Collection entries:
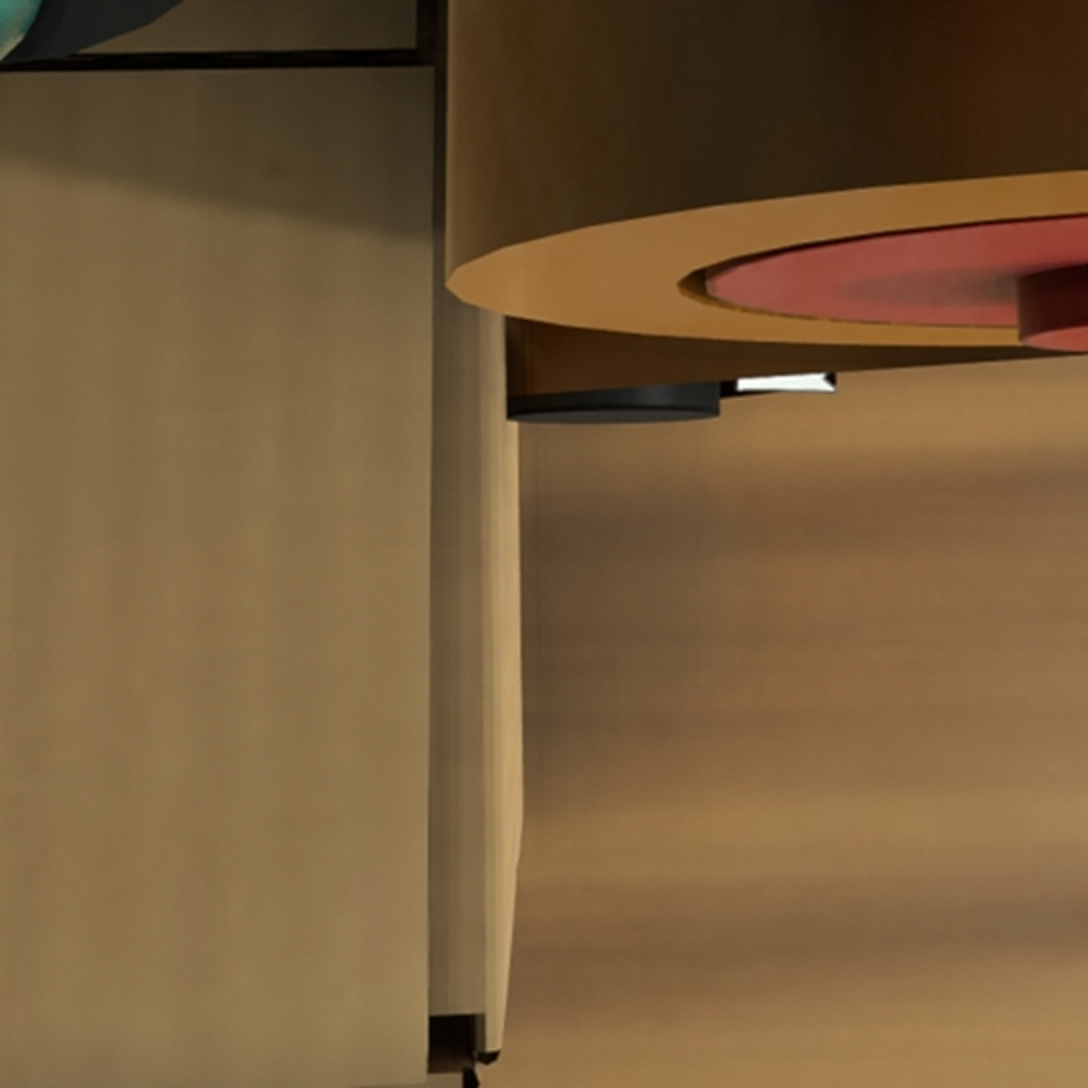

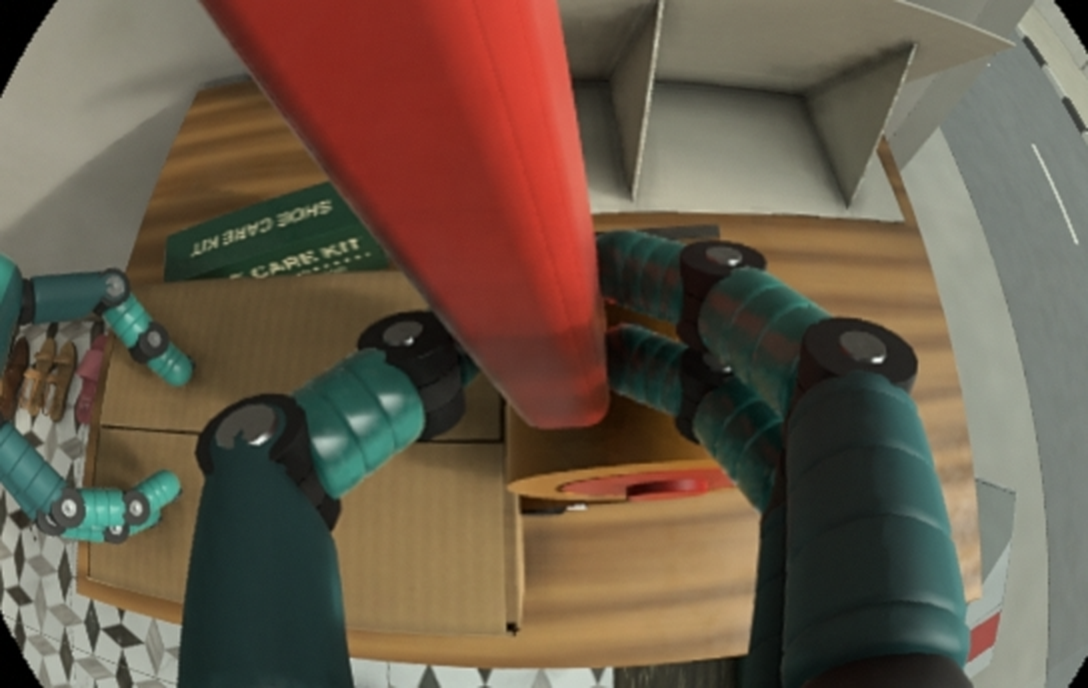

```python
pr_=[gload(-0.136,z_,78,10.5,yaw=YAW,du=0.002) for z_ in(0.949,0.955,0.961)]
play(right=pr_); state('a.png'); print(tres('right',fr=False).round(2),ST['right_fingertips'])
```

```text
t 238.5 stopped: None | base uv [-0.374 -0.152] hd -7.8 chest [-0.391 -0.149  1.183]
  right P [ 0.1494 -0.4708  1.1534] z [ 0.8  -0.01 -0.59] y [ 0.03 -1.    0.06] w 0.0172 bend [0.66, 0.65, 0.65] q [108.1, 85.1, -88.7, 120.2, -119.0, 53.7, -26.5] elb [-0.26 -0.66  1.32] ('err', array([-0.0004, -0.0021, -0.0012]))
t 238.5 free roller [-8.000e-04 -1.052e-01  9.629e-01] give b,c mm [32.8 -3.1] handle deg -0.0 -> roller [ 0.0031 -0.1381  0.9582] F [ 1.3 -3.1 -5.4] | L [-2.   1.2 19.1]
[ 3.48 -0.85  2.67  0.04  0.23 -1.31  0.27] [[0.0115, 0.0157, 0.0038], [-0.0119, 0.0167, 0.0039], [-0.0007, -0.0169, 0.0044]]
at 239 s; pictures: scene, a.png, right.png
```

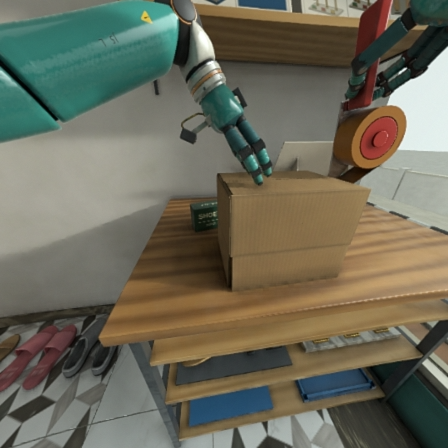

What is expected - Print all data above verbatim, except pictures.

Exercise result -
```python
pr_=[gload(-0.136,z_,78,10.5,yaw=YAW,du=0.002) for z_ in(0.949,0.955,0.961)]
play(right=pr_); state('a.png'); print(tres('right',fr=False).round(2),ST['right_fingertips'])
```

```text
t 238.5 stopped: None | base uv [-0.374 -0.152] hd -7.8 chest [-0.391 -0.149  1.183]
  right P [ 0.1494 -0.4708  1.1534] z [ 0.8  -0.01 -0.59] y [ 0.03 -1.    0.06] w 0.0172 bend [0.66, 0.65, 0.65] q [108.1, 85.1, -88.7, 120.2, -119.0, 53.7, -26.5] elb [-0.26 -0.66  1.32] ('err', array([-0.0004, -0.0021, -0.0012]))
t 238.5 free roller [-8.000e-04 -1.052e-01  9.629e-01] give b,c mm [32.8 -3.1] handle deg -0.0 -> roller [ 0.0031 -0.1381  0.9582] F [ 1.3 -3.1 -5.4] | L [-2.   1.2 19.1]
[ 3.48 -0.85  2.67  0.04  0.23 -1.31  0.27] [[0.0115, 0.0157, 0.0038], [-0.0119, 0.0167, 0.0039], [-0.0007, -0.0169, 0.0044]]
at 239 s; pictures: scene, a.png, right.png
```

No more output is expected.